Another general counsel with a team of 35 recounted taking on the role following a revolving door of predecessors. To build trust, she enforced a policy of “unlimited communication” – including disseminating two-minute video blogs and holding monthly ‘open days’. “The first time I did it, it was deathly quiet until 9:45 and nobody came in,” she said. “But as soon as the first person broke that and came to talk to me about what was troubling them, I didn’t finish until 6 pm.”

Owning imperfection

To some, making mistakes is the exact opposite of high-performance. Roundtable participants agreed that law tends to attract type-A personalities. These people are highly perfectionistic and intolerant of their and others mistakes. One general counsel commented, “I’ve got someone in my team who is brilliant. But trying to say to them that we need an answer on this matter today, and we can always provide a fuller answer later, is part of the challenge.”

At ResMed, Keisar noted that an essential part of the legal team’s work had been recognising that “all of us are imperfect”. The aim was to encourage people to contribute their ideas, as these carried value even if not yet fully formed. Team members are also asked to share themselves genuinely and authentically and to humbly admit when they don’t know things.

One general counsel remarked on the remarkable transition that had occurred in his own company where previously uptight leaders now engaged in public confessionals and soul-searching. “It’s been fascinating watching these Tier 1 technicians and control freaks go from a sort of, with folded arms, ‘I’ve never made a mistake, I’ll never admit to a mistake’, to leading what are almost like group counselling sessions,” he said.

Taking care of yourself

Above all, general counsel need to remember their own needs and set an example of self-care for their legal team. As one roundtable participant put it, “you might be a general counsel but you’re still human”. Concluding the Brisbane session on a poignant note, Keisar described the vulnerability and struggle to belong that she initially felt upon moving to Australia more than 15 years ago. “I wasn’t sure my strengths would be recognised in a different society. I remember feeling, I’m sitting here among top-tier lawyers who went to top universities, whereas I can’t even read and write English properly. They hired me because they must have seen something there. But I was constantly having this conversation, ‘Am I good enough?’”
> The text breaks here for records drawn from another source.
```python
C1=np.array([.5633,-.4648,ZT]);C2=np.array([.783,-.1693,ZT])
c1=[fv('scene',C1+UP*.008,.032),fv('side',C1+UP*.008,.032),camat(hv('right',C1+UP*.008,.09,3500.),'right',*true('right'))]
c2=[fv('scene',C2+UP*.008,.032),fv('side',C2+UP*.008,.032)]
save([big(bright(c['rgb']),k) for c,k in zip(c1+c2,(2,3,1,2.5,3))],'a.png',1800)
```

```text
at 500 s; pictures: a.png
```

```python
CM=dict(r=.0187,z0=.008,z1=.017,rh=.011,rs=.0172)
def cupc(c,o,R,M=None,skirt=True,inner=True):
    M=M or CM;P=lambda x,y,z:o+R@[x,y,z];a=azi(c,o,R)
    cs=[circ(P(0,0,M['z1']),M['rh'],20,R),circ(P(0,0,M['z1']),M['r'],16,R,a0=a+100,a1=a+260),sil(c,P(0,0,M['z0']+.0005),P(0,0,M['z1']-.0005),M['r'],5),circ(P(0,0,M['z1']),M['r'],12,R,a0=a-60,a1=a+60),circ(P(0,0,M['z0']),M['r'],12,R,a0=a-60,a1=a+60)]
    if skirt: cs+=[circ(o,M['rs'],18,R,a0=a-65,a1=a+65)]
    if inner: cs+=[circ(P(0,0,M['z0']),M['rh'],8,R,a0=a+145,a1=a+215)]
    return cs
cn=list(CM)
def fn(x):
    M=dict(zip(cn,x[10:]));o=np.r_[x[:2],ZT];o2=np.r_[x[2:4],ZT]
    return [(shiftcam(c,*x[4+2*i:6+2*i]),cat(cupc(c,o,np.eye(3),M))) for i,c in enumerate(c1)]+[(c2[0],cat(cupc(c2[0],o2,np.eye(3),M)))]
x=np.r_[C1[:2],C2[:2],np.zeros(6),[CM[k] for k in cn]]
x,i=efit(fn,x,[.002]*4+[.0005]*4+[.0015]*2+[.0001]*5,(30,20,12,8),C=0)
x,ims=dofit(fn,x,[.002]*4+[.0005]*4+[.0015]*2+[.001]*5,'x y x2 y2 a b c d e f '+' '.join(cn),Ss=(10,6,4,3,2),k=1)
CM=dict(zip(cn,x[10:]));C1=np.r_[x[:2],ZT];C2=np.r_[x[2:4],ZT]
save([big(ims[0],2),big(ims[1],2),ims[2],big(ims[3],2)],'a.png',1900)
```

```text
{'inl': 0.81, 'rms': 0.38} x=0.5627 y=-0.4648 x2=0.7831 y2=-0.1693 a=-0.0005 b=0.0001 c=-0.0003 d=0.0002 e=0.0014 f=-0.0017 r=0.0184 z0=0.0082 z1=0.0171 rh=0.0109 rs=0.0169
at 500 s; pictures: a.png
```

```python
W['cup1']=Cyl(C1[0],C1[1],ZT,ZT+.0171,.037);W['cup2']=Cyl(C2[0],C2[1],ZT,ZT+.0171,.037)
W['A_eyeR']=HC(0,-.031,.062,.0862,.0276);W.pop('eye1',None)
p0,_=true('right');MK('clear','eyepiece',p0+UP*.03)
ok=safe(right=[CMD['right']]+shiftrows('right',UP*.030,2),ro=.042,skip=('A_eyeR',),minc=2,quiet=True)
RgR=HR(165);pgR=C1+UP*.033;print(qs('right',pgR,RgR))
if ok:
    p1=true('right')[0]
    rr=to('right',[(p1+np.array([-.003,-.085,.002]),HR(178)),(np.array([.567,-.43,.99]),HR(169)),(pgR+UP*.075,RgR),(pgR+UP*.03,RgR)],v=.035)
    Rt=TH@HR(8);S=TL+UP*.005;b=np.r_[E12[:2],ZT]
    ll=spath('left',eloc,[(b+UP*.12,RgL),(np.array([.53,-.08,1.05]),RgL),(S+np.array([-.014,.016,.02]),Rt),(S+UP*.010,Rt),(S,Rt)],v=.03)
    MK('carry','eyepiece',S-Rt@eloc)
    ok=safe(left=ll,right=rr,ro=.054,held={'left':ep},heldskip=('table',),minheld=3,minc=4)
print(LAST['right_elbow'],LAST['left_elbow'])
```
High-performing legal teams depend on organisations acknowledging that people have complicated personal lives and deserve to be supported. Lawyers are particularly susceptible to mental health challenges because of the high standards they set themselves. By nature as a profession, they tend to inhabit a world of pessimism and risk, always considering what could go wrong. Adopting a more positive mindset is a challenge but Keisar urges more lawyers to try. She recalls laughing when she once saw Victoria Beckham wearing a T-shirt inscribed with the words, “I may not be perfect but parts of me are excellent”.

“Everyone has self-doubt and challenges in their life,” she said. “Most people have gone through difficulties in their work, their family and their relationships and you’re going to make mistakes.” As such, general counsel should work on developing emotional intelligence to become more aware of the human needs of the people in their teams. Because, in the end, managing the personal goes a long way to managing performance.